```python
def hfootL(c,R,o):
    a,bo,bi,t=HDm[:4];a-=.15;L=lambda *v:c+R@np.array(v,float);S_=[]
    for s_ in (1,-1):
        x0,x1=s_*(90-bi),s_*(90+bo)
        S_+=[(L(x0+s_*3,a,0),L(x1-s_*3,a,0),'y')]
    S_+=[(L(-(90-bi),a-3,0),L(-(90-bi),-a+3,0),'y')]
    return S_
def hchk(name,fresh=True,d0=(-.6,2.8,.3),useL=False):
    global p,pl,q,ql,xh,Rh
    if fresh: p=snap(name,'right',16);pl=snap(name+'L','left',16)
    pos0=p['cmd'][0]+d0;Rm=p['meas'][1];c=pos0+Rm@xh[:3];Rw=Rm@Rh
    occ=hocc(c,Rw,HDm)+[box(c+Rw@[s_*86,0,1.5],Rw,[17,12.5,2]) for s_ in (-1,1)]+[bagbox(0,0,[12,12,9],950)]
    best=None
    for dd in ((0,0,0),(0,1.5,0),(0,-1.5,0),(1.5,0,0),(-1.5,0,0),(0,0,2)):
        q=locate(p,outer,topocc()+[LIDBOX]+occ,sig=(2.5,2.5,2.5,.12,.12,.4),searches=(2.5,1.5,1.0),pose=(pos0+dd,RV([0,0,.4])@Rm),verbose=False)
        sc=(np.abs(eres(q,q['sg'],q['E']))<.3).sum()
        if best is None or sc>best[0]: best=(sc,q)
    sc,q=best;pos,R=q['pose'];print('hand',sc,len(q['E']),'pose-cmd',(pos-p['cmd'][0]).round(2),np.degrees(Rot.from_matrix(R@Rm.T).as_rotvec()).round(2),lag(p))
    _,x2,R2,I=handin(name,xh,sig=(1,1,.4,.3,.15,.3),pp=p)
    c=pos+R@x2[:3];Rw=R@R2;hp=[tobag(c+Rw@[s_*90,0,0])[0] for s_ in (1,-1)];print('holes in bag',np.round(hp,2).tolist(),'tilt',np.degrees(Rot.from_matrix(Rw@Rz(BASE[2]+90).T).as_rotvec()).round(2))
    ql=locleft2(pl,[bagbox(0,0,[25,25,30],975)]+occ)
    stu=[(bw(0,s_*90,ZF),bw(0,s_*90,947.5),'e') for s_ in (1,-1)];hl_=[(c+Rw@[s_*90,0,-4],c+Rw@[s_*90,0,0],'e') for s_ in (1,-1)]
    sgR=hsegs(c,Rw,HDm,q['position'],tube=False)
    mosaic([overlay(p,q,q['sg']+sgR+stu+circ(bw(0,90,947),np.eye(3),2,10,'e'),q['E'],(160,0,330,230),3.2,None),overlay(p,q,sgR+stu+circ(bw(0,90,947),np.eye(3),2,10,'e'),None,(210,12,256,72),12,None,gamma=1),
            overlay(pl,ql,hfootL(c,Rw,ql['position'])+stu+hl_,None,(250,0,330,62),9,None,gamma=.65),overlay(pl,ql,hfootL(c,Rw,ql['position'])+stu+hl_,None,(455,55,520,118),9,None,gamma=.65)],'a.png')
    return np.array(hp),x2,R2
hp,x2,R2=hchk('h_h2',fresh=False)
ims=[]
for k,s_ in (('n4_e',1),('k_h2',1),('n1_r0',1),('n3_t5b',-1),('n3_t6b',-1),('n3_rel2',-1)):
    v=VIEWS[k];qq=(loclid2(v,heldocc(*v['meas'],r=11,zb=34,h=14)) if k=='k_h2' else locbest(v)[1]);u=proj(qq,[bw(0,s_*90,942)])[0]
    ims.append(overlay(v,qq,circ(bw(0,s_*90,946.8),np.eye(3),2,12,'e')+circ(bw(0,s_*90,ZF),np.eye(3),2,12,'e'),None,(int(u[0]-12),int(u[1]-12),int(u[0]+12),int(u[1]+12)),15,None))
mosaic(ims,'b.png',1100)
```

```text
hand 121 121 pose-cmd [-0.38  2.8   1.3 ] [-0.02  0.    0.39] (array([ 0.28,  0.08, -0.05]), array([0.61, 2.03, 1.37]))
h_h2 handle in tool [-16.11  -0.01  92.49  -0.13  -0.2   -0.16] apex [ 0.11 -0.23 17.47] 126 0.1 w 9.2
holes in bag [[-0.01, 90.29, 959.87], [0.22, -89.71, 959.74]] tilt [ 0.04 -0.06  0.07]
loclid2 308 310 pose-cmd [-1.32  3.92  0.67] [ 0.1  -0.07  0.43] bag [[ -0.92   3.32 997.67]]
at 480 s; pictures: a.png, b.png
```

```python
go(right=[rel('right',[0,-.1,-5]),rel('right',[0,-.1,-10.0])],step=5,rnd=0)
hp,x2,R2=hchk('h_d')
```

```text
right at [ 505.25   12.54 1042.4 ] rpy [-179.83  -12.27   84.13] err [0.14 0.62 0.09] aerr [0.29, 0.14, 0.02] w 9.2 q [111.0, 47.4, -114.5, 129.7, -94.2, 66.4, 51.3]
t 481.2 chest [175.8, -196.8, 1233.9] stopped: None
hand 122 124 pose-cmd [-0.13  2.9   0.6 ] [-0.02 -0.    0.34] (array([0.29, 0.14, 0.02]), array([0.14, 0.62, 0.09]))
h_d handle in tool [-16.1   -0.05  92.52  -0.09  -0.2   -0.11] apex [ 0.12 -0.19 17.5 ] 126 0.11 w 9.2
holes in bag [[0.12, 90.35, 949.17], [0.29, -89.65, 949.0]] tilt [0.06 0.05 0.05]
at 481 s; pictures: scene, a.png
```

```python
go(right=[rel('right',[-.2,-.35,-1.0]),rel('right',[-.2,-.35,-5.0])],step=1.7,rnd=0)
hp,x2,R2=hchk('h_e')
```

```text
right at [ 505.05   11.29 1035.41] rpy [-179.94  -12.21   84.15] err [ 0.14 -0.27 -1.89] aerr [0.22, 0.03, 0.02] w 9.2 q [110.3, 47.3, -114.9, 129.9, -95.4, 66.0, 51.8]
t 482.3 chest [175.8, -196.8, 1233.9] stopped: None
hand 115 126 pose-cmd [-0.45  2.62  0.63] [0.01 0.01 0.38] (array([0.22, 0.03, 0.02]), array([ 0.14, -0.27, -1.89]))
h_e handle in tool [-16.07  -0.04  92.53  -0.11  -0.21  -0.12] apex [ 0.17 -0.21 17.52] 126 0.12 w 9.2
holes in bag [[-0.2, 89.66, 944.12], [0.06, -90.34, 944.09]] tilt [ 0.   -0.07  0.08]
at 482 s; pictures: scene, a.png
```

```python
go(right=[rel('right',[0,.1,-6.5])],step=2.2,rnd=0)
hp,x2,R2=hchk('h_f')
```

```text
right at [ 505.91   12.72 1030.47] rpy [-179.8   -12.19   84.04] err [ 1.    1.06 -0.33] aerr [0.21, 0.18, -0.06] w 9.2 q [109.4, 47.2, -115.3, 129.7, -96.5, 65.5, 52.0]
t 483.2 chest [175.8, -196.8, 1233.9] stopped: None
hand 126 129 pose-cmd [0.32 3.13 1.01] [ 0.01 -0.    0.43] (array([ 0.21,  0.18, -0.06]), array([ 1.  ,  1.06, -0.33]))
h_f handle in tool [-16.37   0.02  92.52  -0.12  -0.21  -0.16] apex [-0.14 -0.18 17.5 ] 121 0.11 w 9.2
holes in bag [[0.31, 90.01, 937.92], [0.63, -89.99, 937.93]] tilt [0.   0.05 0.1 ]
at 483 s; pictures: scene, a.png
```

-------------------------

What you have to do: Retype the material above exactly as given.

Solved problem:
```python
def hfootL(c,R,o):
    a,bo,bi,t=HDm[:4];a-=.15;L=lambda *v:c+R@np.array(v,float);S_=[]
    for s_ in (1,-1):
        x0,x1=s_*(90-bi),s_*(90+bo)
        S_+=[(L(x0+s_*3,a,0),L(x1-s_*3,a,0),'y')]
    S_+=[(L(-(90-bi),a-3,0),L(-(90-bi),-a+3,0),'y')]
    return S_
def hchk(name,fresh=True,d0=(-.6,2.8,.3),useL=False):
    global p,pl,q,ql,xh,Rh
    if fresh: p=snap(name,'right',16);pl=snap(name+'L','left',16)
    pos0=p['cmd'][0]+d0;Rm=p['meas'][1];c=pos0+Rm@xh[:3];Rw=Rm@Rh
    occ=hocc(c,Rw,HDm)+[box(c+Rw@[s_*86,0,1.5],Rw,[17,12.5,2]) for s_ in (-1,1)]+[bagbox(0,0,[12,12,9],950)]
    best=None
    for dd in ((0,0,0),(0,1.5,0),(0,-1.5,0),(1.5,0,0),(-1.5,0,0),(0,0,2)):
        q=locate(p,outer,topocc()+[LIDBOX]+occ,sig=(2.5,2.5,2.5,.12,.12,.4),searches=(2.5,1.5,1.0),pose=(pos0+dd,RV([0,0,.4])@Rm),verbose=False)
        sc=(np.abs(eres(q,q['sg'],q['E']))<.3).sum()
        if best is None or sc>best[0]: best=(sc,q)
    sc,q=best;pos,R=q['pose'];print('hand',sc,len(q['E']),'pose-cmd',(pos-p['cmd'][0]).round(2),np.degrees(Rot.from_matrix(R@Rm.T).as_rotvec()).round(2),lag(p))
    _,x2,R2,I=handin(name,xh,sig=(1,1,.4,.3,.15,.3),pp=p)
    c=pos+R@x2[:3];Rw=R@R2;hp=[tobag(c+Rw@[s_*90,0,0])[0] for s_ in (1,-1)];print('holes in bag',np.round(hp,2).tolist(),'tilt',np.degrees(Rot.from_matrix(Rw@Rz(BASE[2]+90).T).as_rotvec()).round(2))
    ql=locleft2(pl,[bagbox(0,0,[25,25,30],975)]+occ)
    stu=[(bw(0,s_*90,ZF),bw(0,s_*90,947.5),'e') for s_ in (1,-1)];hl_=[(c+Rw@[s_*90,0,-4],c+Rw@[s_*90,0,0],'e') for s_ in (1,-1)]
    sgR=hsegs(c,Rw,HDm,q['position'],tube=False)
    mosaic([overlay(p,q,q['sg']+sgR+stu+circ(bw(0,90,947),np.eye(3),2,10,'e'),q['E'],(160,0,330,230),3.2,None),overlay(p,q,sgR+stu+circ(bw(0,90,947),np.eye(3),2,10,'e'),None,(210,12,256,72),12,None,gamma=1),
            overlay(pl,ql,hfootL(c,Rw,ql['position'])+stu+hl_,None,(250,0,330,62),9,None,gamma=.65),overlay(pl,ql,hfootL(c,Rw,ql['position'])+stu+hl_,None,(455,55,520,118),9,None,gamma=.65)],'a.png')
    return np.array(hp),x2,R2
hp,x2,R2=hchk('h_h2',fresh=False)
ims=[]
for k,s_ in (('n4_e',1),('k_h2',1),('n1_r0',1),('n3_t5b',-1),('n3_t6b',-1),('n3_rel2',-1)):
    v=VIEWS[k];qq=(loclid2(v,heldocc(*v['meas'],r=11,zb=34,h=14)) if k=='k_h2' else locbest(v)[1]);u=proj(qq,[bw(0,s_*90,942)])[0]
    ims.append(overlay(v,qq,circ(bw(0,s_*90,946.8),np.eye(3),2,12,'e')+circ(bw(0,s_*90,ZF),np.eye(3),2,12,'e'),None,(int(u[0]-12),int(u[1]-12),int(u[0]+12),int(u[1]+12)),15,None))
mosaic(ims,'b.png',1100)
```

```text
hand 121 121 pose-cmd [-0.38  2.8   1.3 ] [-0.02  0.    0.39] (array([ 0.28,  0.08, -0.05]), array([0.61, 2.03, 1.37]))
h_h2 handle in tool [-16.11  -0.01  92.49  -0.13  -0.2   -0.16] apex [ 0.11 -0.23 17.47] 126 0.1 w 9.2
holes in bag [[-0.01, 90.29, 959.87], [0.22, -89.71, 959.74]] tilt [ 0.04 -0.06  0.07]
loclid2 308 310 pose-cmd [-1.32  3.92  0.67] [ 0.1  -0.07  0.43] bag [[ -0.92   3.32 997.67]]
at 480 s; pictures: a.png, b.png
```

```python
go(right=[rel('right',[0,-.1,-5]),rel('right',[0,-.1,-10.0])],step=5,rnd=0)
hp,x2,R2=hchk('h_d')
```

```text
right at [ 505.25   12.54 1042.4 ] rpy [-179.83  -12.27   84.13] err [0.14 0.62 0.09] aerr [0.29, 0.14, 0.02] w 9.2 q [111.0, 47.4, -114.5, 129.7, -94.2, 66.4, 51.3]
t 481.2 chest [175.8, -196.8, 1233.9] stopped: None
hand 122 124 pose-cmd [-0.13  2.9   0.6 ] [-0.02 -0.    0.34] (array([0.29, 0.14, 0.02]), array([0.14, 0.62, 0.09]))
h_d handle in tool [-16.1   -0.05  92.52  -0.09  -0.2   -0.11] apex [ 0.12 -0.19 17.5 ] 126 0.11 w 9.2
holes in bag [[0.12, 90.35, 949.17], [0.29, -89.65, 949.0]] tilt [0.06 0.05 0.05]
at 481 s; pictures: scene, a.png
```

```python
go(right=[rel('right',[-.2,-.35,-1.0]),rel('right',[-.2,-.35,-5.0])],step=1.7,rnd=0)
hp,x2,R2=hchk('h_e')
```

```text
right at [ 505.05   11.29 1035.41] rpy [-179.94  -12.21   84.15] err [ 0.14 -0.27 -1.89] aerr [0.22, 0.03, 0.02] w 9.2 q [110.3, 47.3, -114.9, 129.9, -95.4, 66.0, 51.8]
t 482.3 chest [175.8, -196.8, 1233.9] stopped: None
hand 115 126 pose-cmd [-0.45  2.62  0.63] [0.01 0.01 0.38] (array([0.22, 0.03, 0.02]), array([ 0.14, -0.27, -1.89]))
h_e handle in tool [-16.07  -0.04  92.53  -0.11  -0.21  -0.12] apex [ 0.17 -0.21 17.52] 126 0.12 w 9.2
holes in bag [[-0.2, 89.66, 944.12], [0.06, -90.34, 944.09]] tilt [ 0.   -0.07  0.08]
at 482 s; pictures: scene, a.png
```

```python
go(right=[rel('right',[0,.1,-6.5])],step=2.2,rnd=0)
hp,x2,R2=hchk('h_f')
```

```text
right at [ 505.91   12.72 1030.47] rpy [-179.8   -12.19   84.04] err [ 1.    1.06 -0.33] aerr [0.21, 0.18, -0.06] w 9.2 q [109.4, 47.2, -115.3, 129.7, -96.5, 65.5, 52.0]
t 483.2 chest [175.8, -196.8, 1233.9] stopped: None
hand 126 129 pose-cmd [0.32 3.13 1.01] [ 0.01 -0.    0.43] (array([ 0.21,  0.18, -0.06]), array([ 1.  ,  1.06, -0.33]))
h_f handle in tool [-16.37   0.02  92.52  -0.12  -0.21  -0.16] apex [-0.14 -0.18 17.5 ] 121 0.11 w 9.2
holes in bag [[0.31, 90.01, 937.92], [0.63, -89.99, 937.93]] tilt [0.   0.05 0.1 ]
at 483 s; pictures: scene, a.png
```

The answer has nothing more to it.